Taliban Surrender Continues Outside Mazar-e Sharif

Aired November 24, 2001 - 09:05   ET

THIS IS A RUSH TRANSCRIPT. THIS COPY MAY NOT BE IN ITS FINAL FORM AND MAY BE UPDATED.


THIS IS A RUSH TRANSCRIPT. THIS COPY MAY NOT BE IN ITS FINAL FORM AND MAY BE UPDATED.
CATHERINE CALLAWAY, CNN ANCHOR: There is another massive surrender going on in the west of Konduz outside the city of Mazar-e Sharif. Let's go now to CNN's Alessio Vinci, who's monitoring the developments there, joins us by videophone with the very latest.

ALESSIO VINCI, CNN CORRESPONDENT: Well, hello, Catherine.

We've seen earlier today some 400 Taliban fighters giving themselves up to the forces of the Northern Alliance, about 30 miles out of Mazar-e Sharif, going east towards Konduz in the middle of the desert. It took all day for the Northern Alliance commanders to coordinate that surrender.

We have seen also many U.S. Special Forces on hand there, and right next to the Northern Alliance commanders, trying to coordinate the surrender of those troops. At some point we've seen a truckload of weapons that we understand were the weapons of those Taliban forces have given up, and then we saw four truckloads completely filled with Taliban fighters. Those fighters were then brought into the Kalajengi (ph), which is the fortress-like compound of General Abdul Rashid Dostum, who is the top Northern Alliance commander here in northern Afghanistan here in Mazar-e Sharif.
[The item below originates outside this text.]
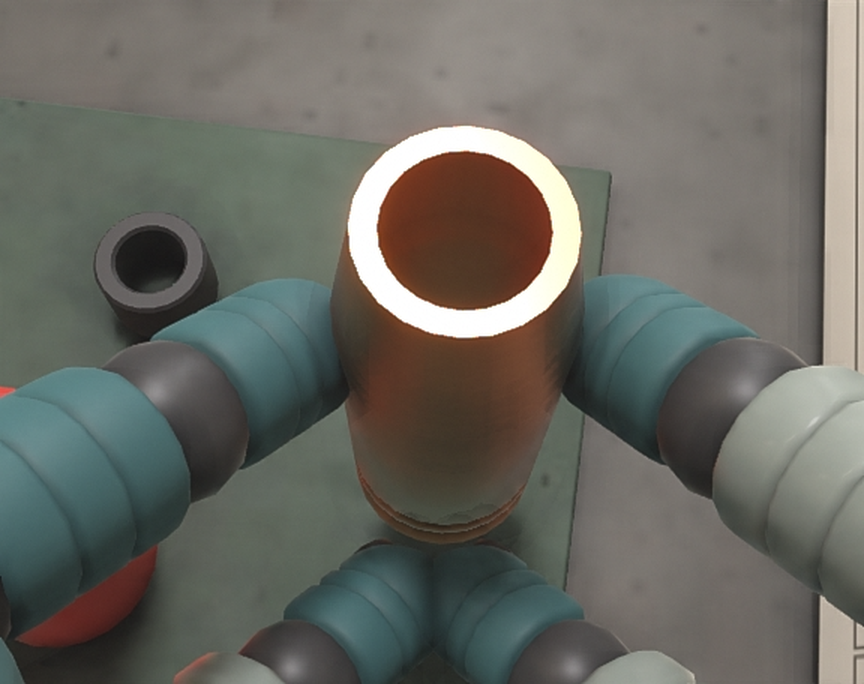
As those prisoners of war were brought inside this compound, they were asked to come down on those trucks, and then they were being searched by Northern Alliance soldiers. They've been stripped of all their belongings. We've seen copies of the Koran, we've seen flashlights, batteries, some bullets, some scissors, all kind of small items that the Northern Alliance soldiers thought that those prisoners of war could not keep with them.
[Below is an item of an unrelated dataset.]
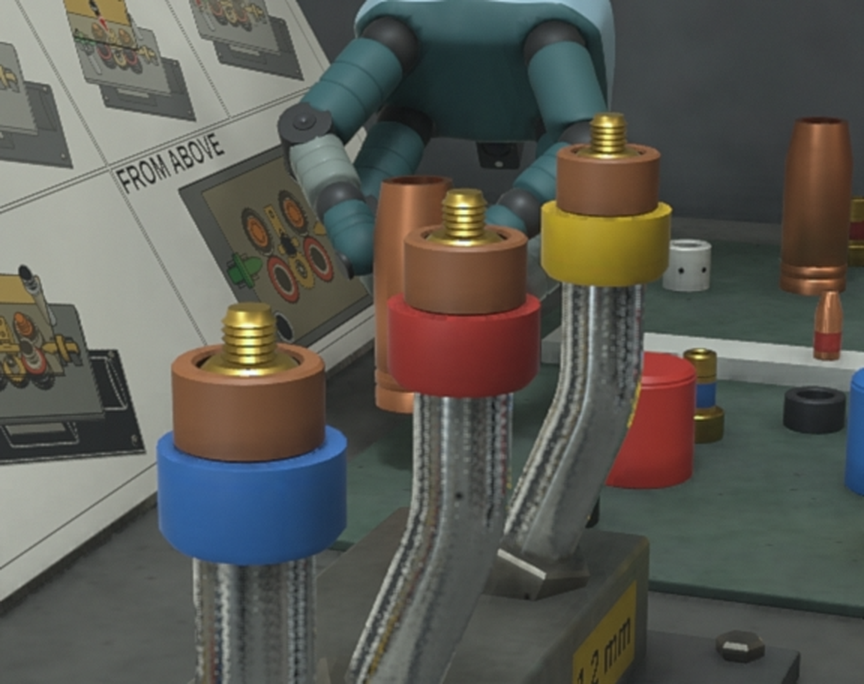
They were then being moved away from the dispersal area into a second area where they were being processed to try to establish whether these were northern -- whether they were Afghans, Afghan fighters, or the so-called foreign fighters. We understand from Northern Alliance commanders that the majority of those fighters are actually foreign fighters, mainly from Pakistan, from Chechnya, and from Saudi Arabia.

And according to Northern Alliance commanders, once those soldiers are being processed here, the foreign fighters will be handed over, according to General Dostum, to the United Nations. That's what he told us earlier today. However, today and so far here in Mazar-e Sharif, there is no functioning United Nations office. As far as the Afghan Taliban, they will receive an amnesty. They will be allowed to go back home. Northern Alliance commanders here are telling us that they will be going, most of them, down to Kandahar, the southern province of Afghanistan, which is a Taliban stronghold.

A bloody incident actually happened today as those Taliban soldiers were being searched. One man pulled out a grenade out of his pocket before he was being searched and detonated that grenade, killing himself and also two other soldiers, Taliban soldiers, who were nearby, and also injuring one top, we understand top Northern Alliance commander. We understand he was seriously injured. He's still alive.

But this man, obviously, this Pakistani fight -- we understand he was a Pakistani fighter who had decided to give himself up but not give up the fight against the Northern Alliance. And as he arrived inside this compound, after he was searched, he detonated -- before he was searched, he detonated this hand grenade, killing himself and two other Taliban fighters.

Back to you, Catherine.

CALLAWAY: All right, CNN's Alessio Vinci outside of Mazar-e Sharif, thank you, Alessio.